French Country Cooking (1951) and Summer Cooking (1955) were charming, unpretentious books which echoed her keynote in size and style. Italian Food (1954) was more substantial: the first of the author’s books to qualify as a reference work in addition to having literary and inspirational merits. Indeed, after successive revisions, it remains one of the best surveys of its subject. The same is true of the even larger French Provincial Cooking (1960), in which some aspects of her food writing which had been nascent in the Italian book (a section on cookery equipment, a short bibliography) came into full blossom. With its really extensive bibliography it marked the author’s steady movement towards research in books as well as in markets and kitchens; and its illustrated section on French kitchen equipment brought this aspect into prominence and foreshadowed the beautiful kitchen shop which Elizabeth David subsequently planned, opened, and personally ran in Pimlico (not far from where she lived in Chelsea, London). It was unfortunate that a disagreement with her partners brought her own participation in the shop enterprise to an end.

During the 1960s she was busy with journalism (especially a series of articles in the Spectator, where she was given a free hand to write as she pleased, with results evident in An Omelette and a Glass of Wine, 1984, the volume in which these and other essays were collected). The shop also took up much of her time and energy. It was not until 1970 that the next book, Spices, Salt and Aromatics in the English Kitchen, came out. This had several remarkable features. One was that it included a charming tribute to Mrs Leyel, co-author of the Gentle Art of Cookery, for the inspiration and stimulus which she had supplied and an affectionate analysis of the merits of Mrs Leyel’s writing. Another was that she included in it material about Anglo-Indian cookery, perhaps reflecting in part the short period after the war when she lived in India (accompanying the military husband she had married in Cairo).

English Bread and Yeast Cookery (1977) represented the zenith of her scholarly writing. It at once became a sort of bible for home bakers and people interested in the very strong baking tradition of the British Isles, but its relatively narrow focus and its length and weight were in contrast to the earlier, lighter books. Harvest of the Cold Months (1994), on which she had begun work, was prepared for its posthumous publication by her long-time editor and close friend Jill Norman. Since her death there have been published various anthologies drawn from her writings such as South Wind through the Kitchen (1998), and a further collection of essays and occasional pieces (Is there a Nutmeg in the House?2001).

Elizabeth David valued her privacy and was highly selective in offering glimpses, in her writings, of personal feelings.
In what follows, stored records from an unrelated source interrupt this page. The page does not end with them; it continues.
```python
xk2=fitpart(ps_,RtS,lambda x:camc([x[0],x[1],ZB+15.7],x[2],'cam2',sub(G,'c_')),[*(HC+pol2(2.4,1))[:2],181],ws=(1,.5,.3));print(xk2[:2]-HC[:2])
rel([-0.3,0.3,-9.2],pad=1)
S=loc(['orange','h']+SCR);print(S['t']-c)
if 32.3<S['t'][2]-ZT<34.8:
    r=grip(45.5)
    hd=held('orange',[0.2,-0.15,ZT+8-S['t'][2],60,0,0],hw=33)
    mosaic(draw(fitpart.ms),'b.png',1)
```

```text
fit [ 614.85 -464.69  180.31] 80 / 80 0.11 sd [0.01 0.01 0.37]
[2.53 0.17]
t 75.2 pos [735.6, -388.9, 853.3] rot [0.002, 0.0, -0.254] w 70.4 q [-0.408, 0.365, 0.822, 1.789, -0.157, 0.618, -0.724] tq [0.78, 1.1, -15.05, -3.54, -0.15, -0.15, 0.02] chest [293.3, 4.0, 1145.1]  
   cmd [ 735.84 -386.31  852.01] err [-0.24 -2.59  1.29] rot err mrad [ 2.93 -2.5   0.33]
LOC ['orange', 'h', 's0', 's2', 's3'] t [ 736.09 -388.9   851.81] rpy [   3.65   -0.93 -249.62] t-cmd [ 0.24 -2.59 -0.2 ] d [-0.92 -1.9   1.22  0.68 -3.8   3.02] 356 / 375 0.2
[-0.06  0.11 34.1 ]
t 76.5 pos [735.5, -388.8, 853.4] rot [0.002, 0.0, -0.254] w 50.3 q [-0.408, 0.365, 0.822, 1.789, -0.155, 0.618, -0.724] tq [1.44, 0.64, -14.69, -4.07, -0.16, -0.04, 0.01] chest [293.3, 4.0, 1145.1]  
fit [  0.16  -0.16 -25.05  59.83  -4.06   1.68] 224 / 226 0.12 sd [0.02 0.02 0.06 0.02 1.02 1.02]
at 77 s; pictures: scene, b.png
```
Her strong negative feelings against food snobbery, pretentiousness of all kinds, and careless writing were never concealed, but a natural kindliness prompted her to express these, for the most part, in general terms rather than personal attacks. And she allowed her admiration for a chosen few (e.g. Norman Douglas, the famous travel writer with whom, when she was in her twenties and he in his seventies, she formed a close friendship in the south of France and, later, Capri) to be fully apparent. Her writings did reflect, but not as much as they could have done, the breadth of her interests and knowledge in the arts (especially painting), history, and literature.

  1. Reading Chaney (1998);
  2. Cooper (1999).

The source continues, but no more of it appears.